Casualties are laid out next to a platform after the bombing of a railway station in the eastern city of Kramatorsk, Ukraine, in the Donbass region, on April 8, 2022.

For full coverage of the crisis in Ukraine, visit Flashpoint Ukraine.​

Recap of April 8
FIGHTING
* A senior U.S. defense official said that the U.S. assessment is that “Russia did strike the train station in Kramatorsk, Ukraine.”
* Russia’s Defense Ministry called reports that Russia was responsible for an attack on the train station in Kramatorsk, Ukraine, a “provocation.”
* Ukraine’s Foreign Minister Dmytro Kuleba on Friday called the attack on the Kramatorsk train station “deliberate slaughter.”
* Ukraine is bracing for a "massive breakthrough" attempt by Russian forces in the Donbas region.
HUMANITARIAN
* The U.N. humanitarian office is moving aid eastwards in Ukraine and plans aid convoys to the rebel regions of Luhansk and Donetsk next week as fighting shifts.
* U.N. health officials have warned that more people in Ukraine will start dying from chronic diseases and preventable illnesses than from war injuries the longer the conflict goes on.
DIPLOMACY
* The European Commission chief and the EU's top diplomat met Ukrainian President Volodymyr Zelenskyy in Kyiv on Friday to offer financial and moral support.
SANCTIONS
* The European Union Friday agreed on a fifth package of sanctions against Russia for its unprovoked war against Ukraine, including measures banning the import of coal and closing off EU ports from Russian vessels.
ECONOMY
* Russian citizens are spending on average 40% of their disposable income on food - about twice as much as they did before the Russia-Ukraine war, the director of the U.N. food agency's Russia liaison office said.

For the latest developments of the conflict between Russia and Ukraine, all times EDT:

10:41 p.m.: U.S. news show 60 Minutes said it will feature Ukrainian President Volodymyr Zelenskyy on Sunday.

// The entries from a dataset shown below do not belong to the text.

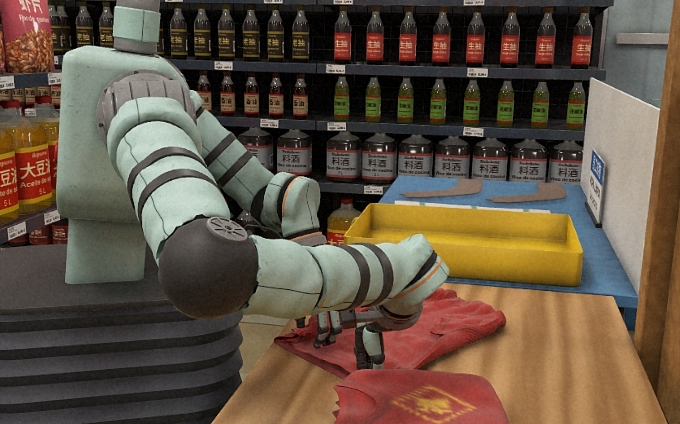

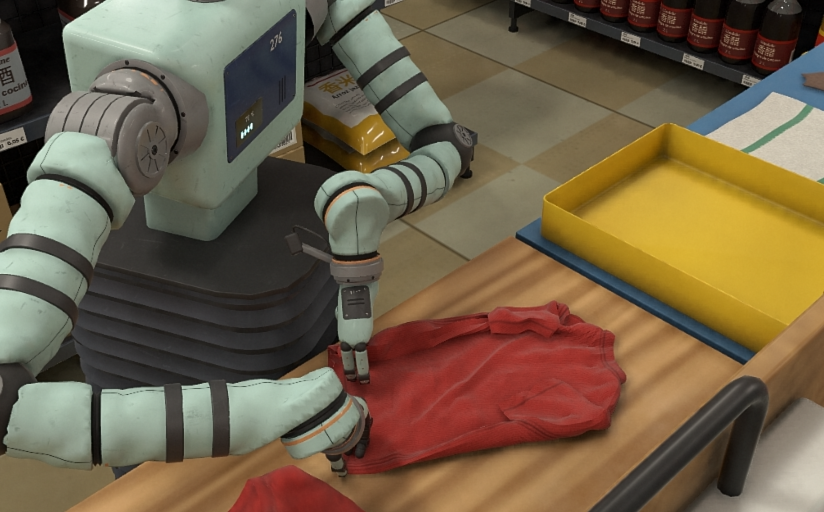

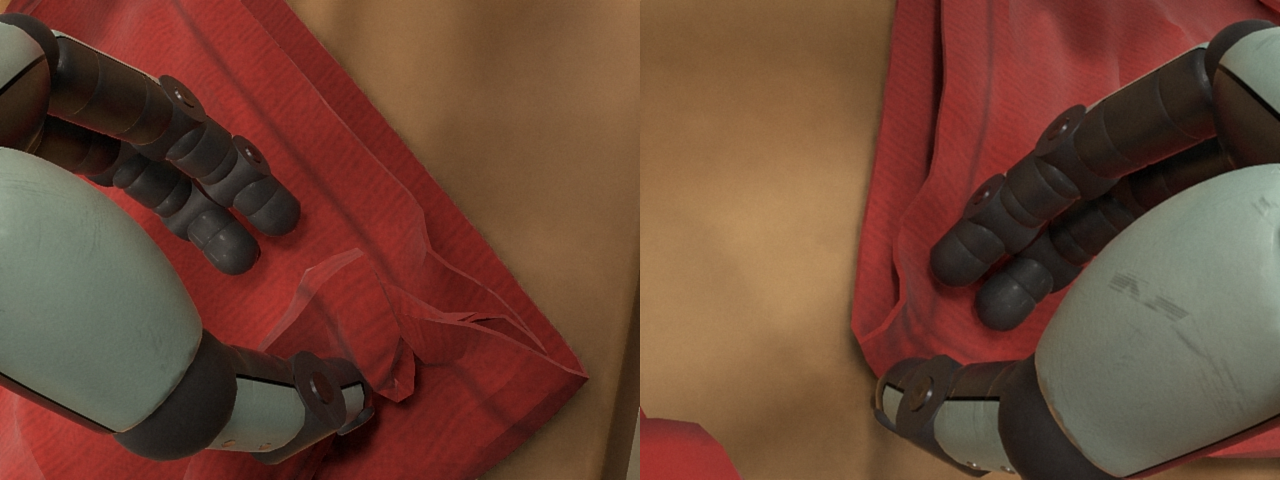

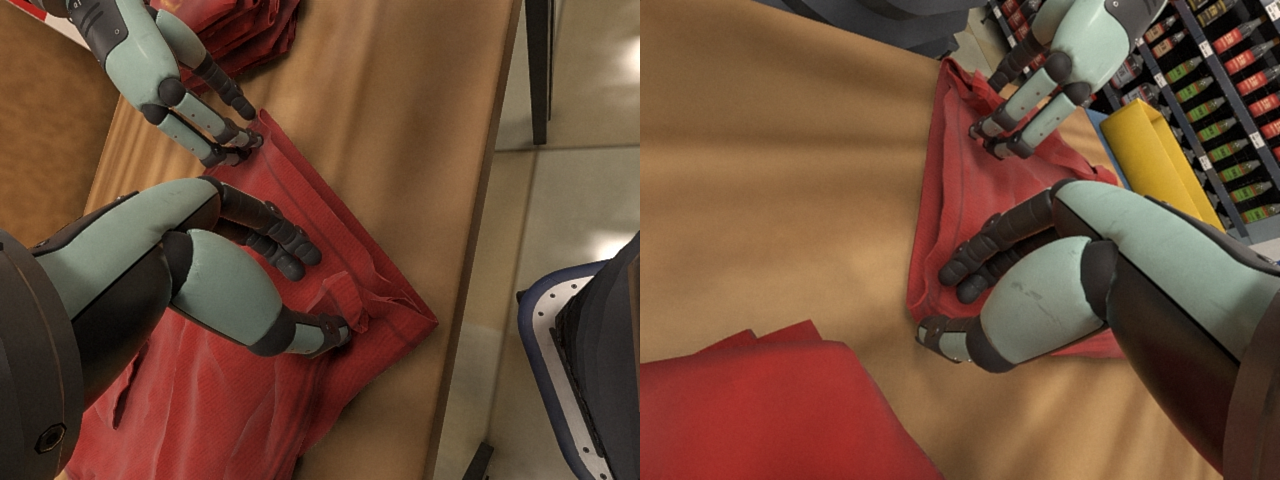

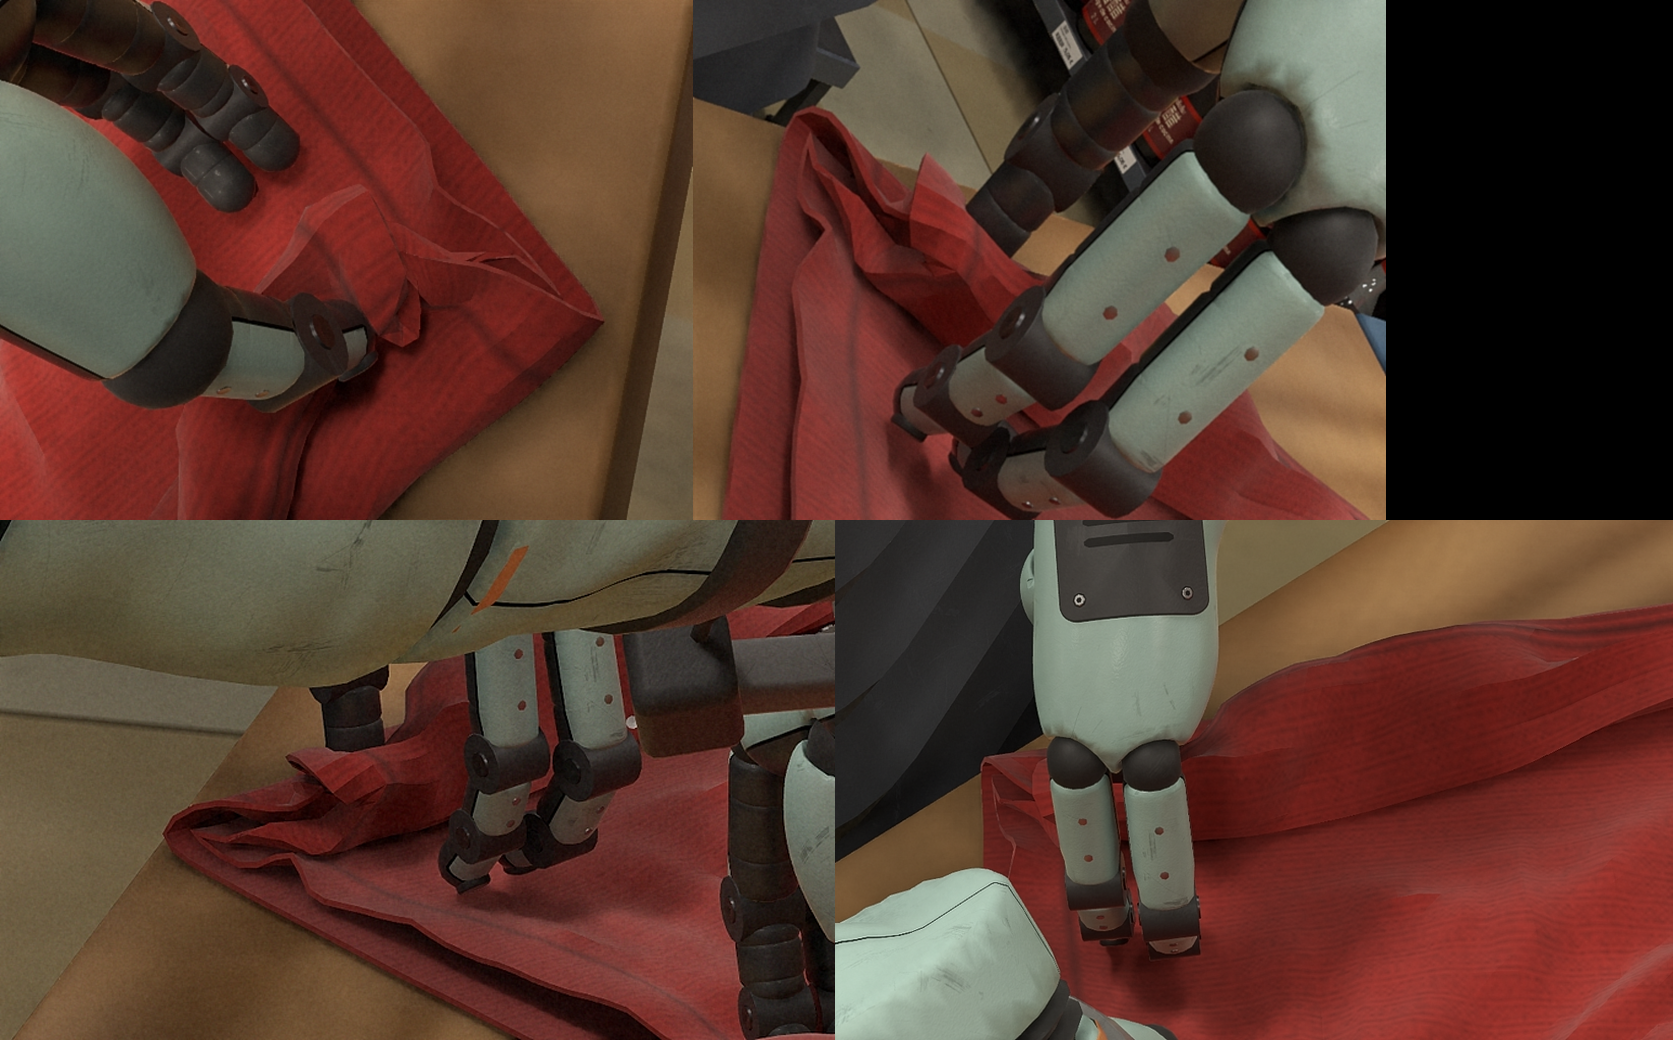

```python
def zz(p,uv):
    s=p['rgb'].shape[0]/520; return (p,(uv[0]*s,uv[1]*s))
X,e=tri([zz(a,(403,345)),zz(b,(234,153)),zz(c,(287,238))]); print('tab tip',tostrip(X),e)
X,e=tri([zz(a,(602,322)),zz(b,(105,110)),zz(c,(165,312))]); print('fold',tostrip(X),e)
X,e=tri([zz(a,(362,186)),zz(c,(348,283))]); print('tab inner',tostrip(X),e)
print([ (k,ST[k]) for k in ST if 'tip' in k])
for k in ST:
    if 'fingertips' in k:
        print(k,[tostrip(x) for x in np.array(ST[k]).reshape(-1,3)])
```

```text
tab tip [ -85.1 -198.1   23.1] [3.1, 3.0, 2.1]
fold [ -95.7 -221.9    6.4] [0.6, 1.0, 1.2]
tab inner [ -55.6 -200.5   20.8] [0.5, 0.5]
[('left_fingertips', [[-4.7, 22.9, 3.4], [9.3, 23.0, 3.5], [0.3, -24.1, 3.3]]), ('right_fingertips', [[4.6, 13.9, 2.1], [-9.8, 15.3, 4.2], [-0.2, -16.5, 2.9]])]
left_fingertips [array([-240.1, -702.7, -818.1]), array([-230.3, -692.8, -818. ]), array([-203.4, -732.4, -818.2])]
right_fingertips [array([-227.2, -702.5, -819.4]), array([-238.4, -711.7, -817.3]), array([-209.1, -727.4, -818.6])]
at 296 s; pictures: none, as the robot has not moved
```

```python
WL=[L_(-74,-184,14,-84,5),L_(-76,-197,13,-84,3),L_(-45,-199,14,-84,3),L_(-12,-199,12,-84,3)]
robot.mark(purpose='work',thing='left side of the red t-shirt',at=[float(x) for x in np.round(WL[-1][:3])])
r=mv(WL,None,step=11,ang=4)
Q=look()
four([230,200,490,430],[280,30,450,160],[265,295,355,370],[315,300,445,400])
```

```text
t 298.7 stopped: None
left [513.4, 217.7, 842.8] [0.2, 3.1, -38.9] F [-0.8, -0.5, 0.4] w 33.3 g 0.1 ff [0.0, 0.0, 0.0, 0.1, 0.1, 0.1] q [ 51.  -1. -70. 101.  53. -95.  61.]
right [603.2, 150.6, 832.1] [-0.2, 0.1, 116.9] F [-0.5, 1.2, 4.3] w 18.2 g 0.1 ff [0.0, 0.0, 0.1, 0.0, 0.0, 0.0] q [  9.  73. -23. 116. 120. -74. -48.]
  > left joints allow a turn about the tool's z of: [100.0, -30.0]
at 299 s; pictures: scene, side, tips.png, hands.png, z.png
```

8:18 p.m.: The Pentagon has determined that some of the Russian combat units that retreated from the Kyiv area in recent days are so heavily damaged and depleted that their combat utility is in question, a senior U.S. defense official told reporters at a briefing Friday.

The official described these units as “for all intents and purposes eradicated,” with only a small number of functioning troops and weapons remaining. The official, who spoke on condition of anonymity to discuss internal U.S. military assessments, did not say how many units sustained such extensive damage.

The official said some combat units that withdrew from the Kyiv area are beginning to move toward the Russian towns of Belgorod and Valuyki for refitting and resupplying before likely deploying to the Donbas region.

7:59 p.m.: Russia's justice ministry said on Friday it had revoked the registration of 15 foreign organizations, including Amnesty International and Human Rights Watch, Reuters reports.

The Russian units of the organizations "were excluded due to the discovery of violations of the current legislation of the Russian Federation," the ministry said in a statement.

The decision was announced days after New York-based HRW said it had found "several cases of Russian military forces committing laws-of-war violations" in Ukraine.

7:40 p.m.: A-list stars from film, TV, sports and music, including Bruce Springsteen, Hugh Jackman, Elton John, Jon Bon Jovi, Jonas Brothers and Billie Eilish, have signed up for a social media campaign to show support for Ukraine.

The social media rally Friday organized by Global Citizen calls on governments, institutions, corporations and individuals to help fund humanitarian efforts in Ukraine and other regions of the world, The Associated Press reports.

Celebrities are being asked to use their social media accounts to publicize the effort, using the hashtag #StandUpForUkraine.

7:05 p.m.: The United States on Friday broadened its export curbs against Russia and Belarus as it seeks to increase pressure on them following the invasion of Ukraine, Reuters reports.

President Joe Biden's administration restricted restricting access to imports of items such as fertilizer but also flights of American-made aircraft that are owned, controlled or leased by Belarusians from flying into Belarus "as part of the U.S. government's response to Belarus's actions in support of Russia's aggressive conduct in Ukraine."

6:22 p.m.: Ukrainian President Volodymyr Zelenskyy called for harsher sanctions and more weapons in the wake of the missile strike on the train station in Kramatorsk that left dozens dead.

"We expect a firm global response to this war crime," Zelenskyy said in a video posted late Friday.

"Any delay in providing ... weapons to Ukraine, any refusals, can only mean the politicians in question want to help the Russian leadership more than us," he said, according to Reuters.

5:57 p.m. Under a shattered crescent hangar at Ukraine's Gostomel Airport the world's largest plane lies buckled and broken.

The Antonov An-225 Mriya, a cargo-lift plane with an 88-meter wingspan, the largest of any aircraft in operation, has been mauled by blasts.

The plane — Mriya means dream in Ukrainian — was once a source of national pride but it was reported destroyed on the fourth day of the fight for the airport.

"We are talking with a destroyed Dream as a backdrop," Interior Minister Denys Monastyrsky told Agence France-Presse, standing before the crippled giant striped with the yellow and blue of the Ukrainian flag.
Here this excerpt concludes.